His core claim flips the usual script: families often obsess over which savings vehicle to use and skip the important work of asking whether the investment will deliver value. In Tyler’s view, the right path to affordable, meaningful higher education begins at the dinner table and in conversations that map a student’s goals to realistic funding choices.
Begin with goals: the conversation that shapes the plan
Instead of defaulting to an account-first approach, Tyler urges parents to have early, regular talks about careers and academic intent. Most teenagers have a narrow mental menu of career options, usually influenced by parental roles; expanding that menu through exposure to diverse jobs helps students choose programs that lead to clear employment outcomes. Use the reach/match/safety idea as an admissions and affordability tool: think of reach/match/safety not only as selectivity tiers but as cost scenarios. A program that looks prestigious but has poor completion or weak job placement may cost more per outcome than a straightforward in-state route.

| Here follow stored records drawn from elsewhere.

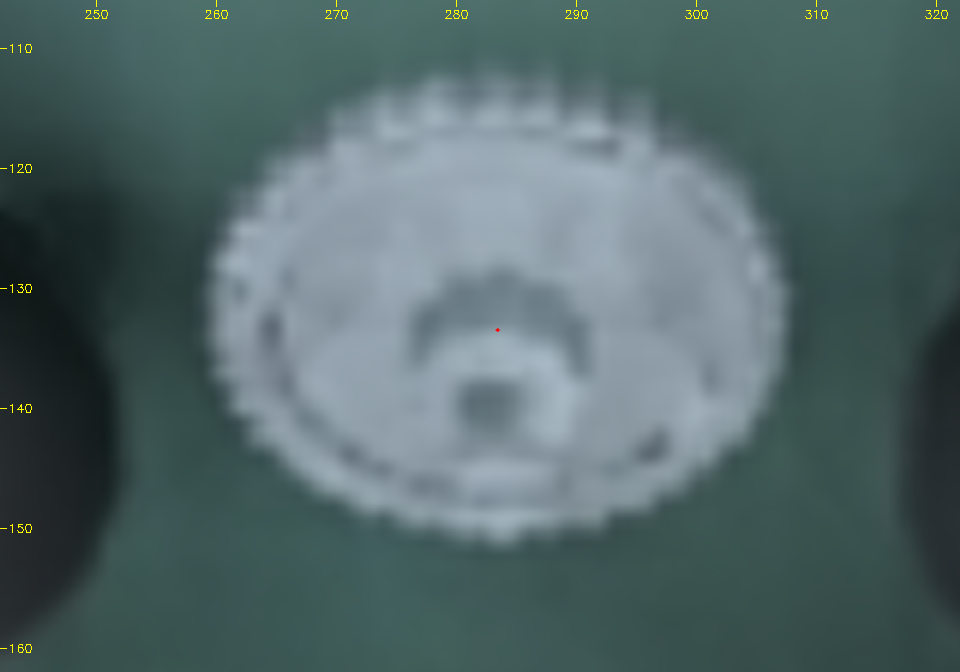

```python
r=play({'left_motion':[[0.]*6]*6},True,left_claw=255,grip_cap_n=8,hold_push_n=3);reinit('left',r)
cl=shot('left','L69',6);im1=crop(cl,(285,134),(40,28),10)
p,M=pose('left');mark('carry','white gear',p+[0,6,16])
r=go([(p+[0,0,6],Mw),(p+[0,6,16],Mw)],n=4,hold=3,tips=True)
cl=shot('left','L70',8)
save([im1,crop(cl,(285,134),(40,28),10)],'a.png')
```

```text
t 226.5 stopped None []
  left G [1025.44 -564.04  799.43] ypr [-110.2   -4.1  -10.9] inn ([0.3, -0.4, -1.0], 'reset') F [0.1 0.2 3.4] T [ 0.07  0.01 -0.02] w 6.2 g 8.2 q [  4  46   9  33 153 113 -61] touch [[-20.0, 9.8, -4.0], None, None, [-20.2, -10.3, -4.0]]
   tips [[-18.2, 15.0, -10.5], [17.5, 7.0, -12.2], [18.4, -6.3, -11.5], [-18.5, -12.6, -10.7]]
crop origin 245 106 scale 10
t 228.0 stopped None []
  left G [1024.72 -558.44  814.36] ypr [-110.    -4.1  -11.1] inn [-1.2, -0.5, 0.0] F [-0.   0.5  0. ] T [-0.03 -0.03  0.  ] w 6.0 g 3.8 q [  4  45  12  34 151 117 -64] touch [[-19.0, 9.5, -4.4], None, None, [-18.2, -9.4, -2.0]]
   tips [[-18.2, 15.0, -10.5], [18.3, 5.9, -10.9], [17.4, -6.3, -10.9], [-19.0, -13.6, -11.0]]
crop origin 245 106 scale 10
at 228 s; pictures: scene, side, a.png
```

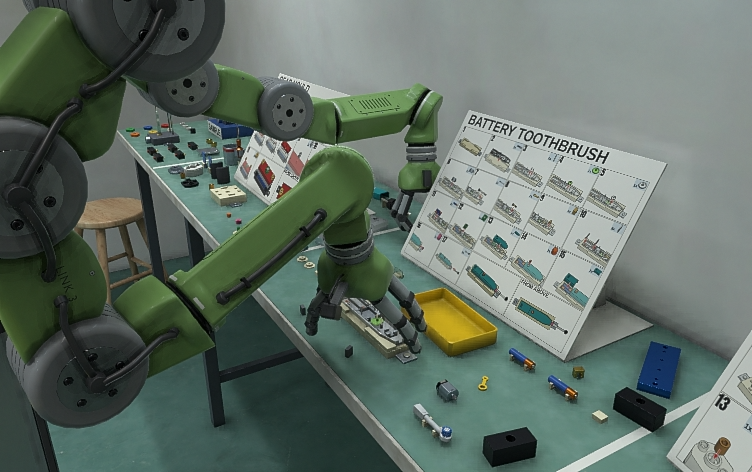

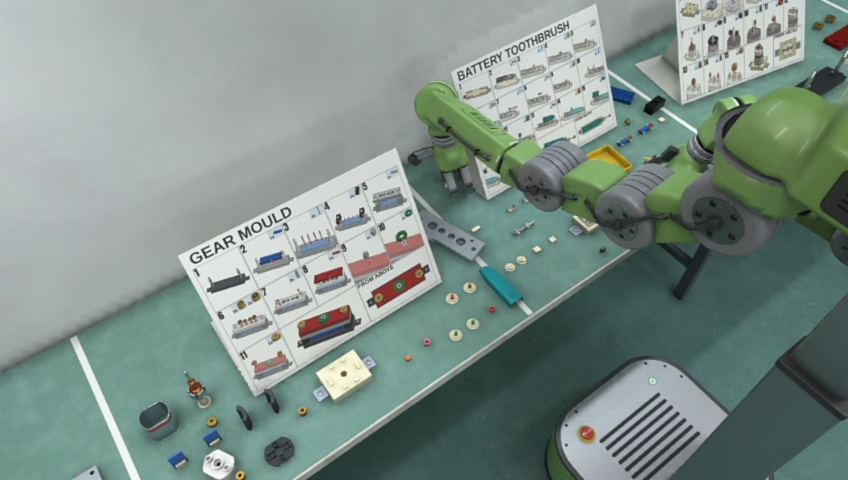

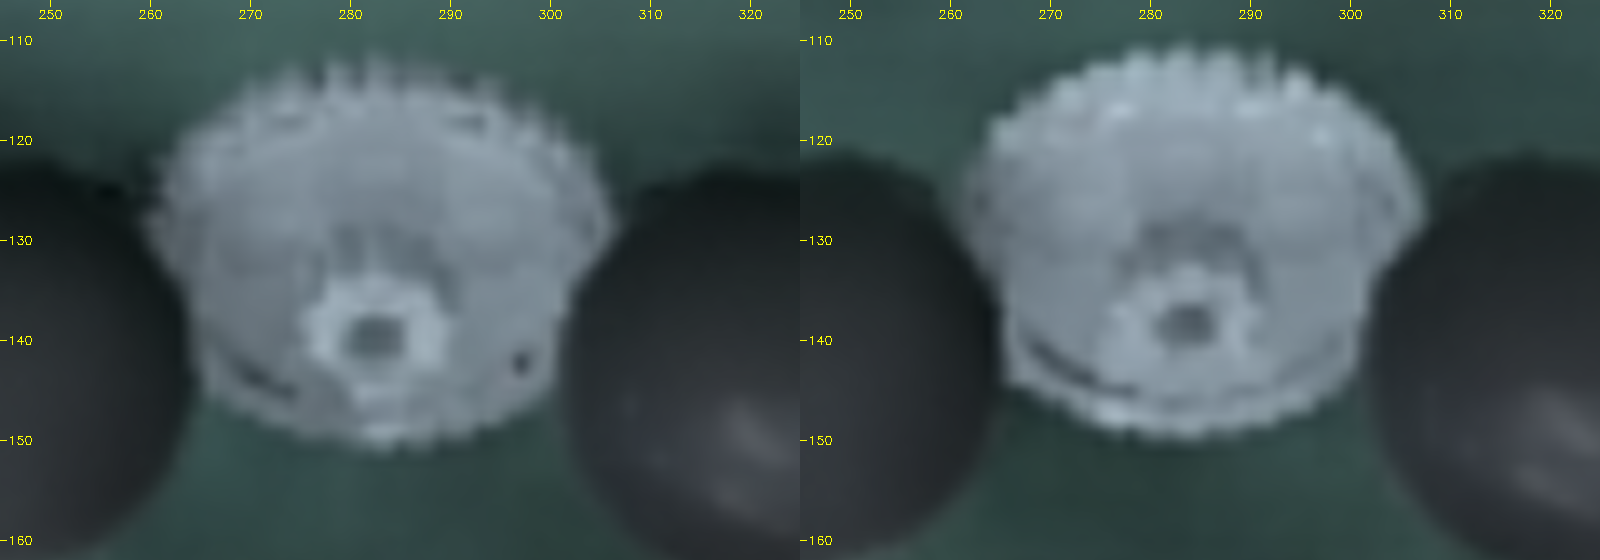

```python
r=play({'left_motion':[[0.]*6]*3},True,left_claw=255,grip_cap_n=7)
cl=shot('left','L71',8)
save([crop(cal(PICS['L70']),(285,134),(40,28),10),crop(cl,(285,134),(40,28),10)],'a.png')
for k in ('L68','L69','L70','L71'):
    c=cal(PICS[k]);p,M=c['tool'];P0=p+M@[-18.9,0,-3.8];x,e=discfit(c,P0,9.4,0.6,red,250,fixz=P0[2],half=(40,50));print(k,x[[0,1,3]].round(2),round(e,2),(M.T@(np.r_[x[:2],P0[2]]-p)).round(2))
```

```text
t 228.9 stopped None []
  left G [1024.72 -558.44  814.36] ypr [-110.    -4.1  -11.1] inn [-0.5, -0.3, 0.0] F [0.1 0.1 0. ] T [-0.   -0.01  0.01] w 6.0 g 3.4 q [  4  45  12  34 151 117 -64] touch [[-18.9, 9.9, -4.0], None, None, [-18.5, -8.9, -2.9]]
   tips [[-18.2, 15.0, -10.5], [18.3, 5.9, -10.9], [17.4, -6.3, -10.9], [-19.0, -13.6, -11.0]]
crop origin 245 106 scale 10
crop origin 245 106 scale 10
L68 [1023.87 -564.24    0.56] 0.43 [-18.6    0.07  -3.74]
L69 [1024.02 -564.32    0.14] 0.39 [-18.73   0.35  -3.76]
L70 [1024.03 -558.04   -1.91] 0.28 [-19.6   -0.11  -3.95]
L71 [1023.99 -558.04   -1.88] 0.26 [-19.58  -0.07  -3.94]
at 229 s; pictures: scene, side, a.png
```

Rethinking the 529 and the middle-class squeeze
The 529 plan remains a powerful tax-advantaged tool, but it is not a universal solution. Tyler highlights trade-offs: some states offer a state tax deduction for contributions, yet the plan’s limited investment choices and state-specific rules can reduce flexibility. For example, not every state follows the same rules on rollovers to retirement accounts; families should verify local tax treatment before assuming a smooth transfer. For higher-income households, the difference between accounts becomes less meaningful for financial aid calculations — beyond certain income and asset levels, many families pay close to sticker price regardless of the account used.
Another structural issue Tyler calls the donut hole — families who earn too much to qualify for need-based aid but not enough to comfortably cover sticker price. These households benefit from deliberate planning: consider commuter options, in-state public universities, and dual enrollment arrangements that save tuition and accelerate completion. Importantly, Tyler points to an often-overlooked metric: completion rate. Only 49% of students who start a four-year degree finish one, so choosing a program with higher graduation outcomes can be more valuable than chasing prestige.
Debt rules of thumb and the hazards of parent borrowing
Parent PLUS: an inexpensive-looking loan that can cost a family dearly
Tyler warns that Parent PLUS loans carry unique dangers. While they can cover gaps in college costs, these federal loans are obligations of the parents and can sap household savings and retirement potential if repaid over many years. A key rule he recommends: never borrow more than the student’s expected first-year salary. That simple cap aligns repayment pressure with realistic earning power and reduces the risk that parents will use prime earning years to service debt for a degree that may not yield commensurate returns. Also remember: there is no legal requirement that the student repay Parent PLUS loans, so repayment expectations can strain family relationships.
Graduate school and changing loan landscapes
Graduate school is where student debt can grow substantially, and recent policy shifts matter. Tyler notes new graduate school loan caps taking effect on July 1, and he cautions that professional and advanced degrees are often the biggest contributors to lifetime educational debt. Families should evaluate whether the projected earnings premium of an advanced degree justifies borrowing at higher levels. In many cases, targeted work experience, certificates, or employer tuition benefits provide lower-cost paths to career advancement.
Bottom line: the technical vehicle — whether a 529 plan, savings account, or loan — is a tool, not the strategy. Start with clear conversations about interests, likely career paths, and realistic outcomes. Combine that clarity with conservative borrowing rules, attention to completion rate, and a willingness to use pragmatic cost-savers like in-state options, commuting, or dual enrollment. When families let goals guide funding choices, the money they spend on education is more likely to produce the outcomes they expect.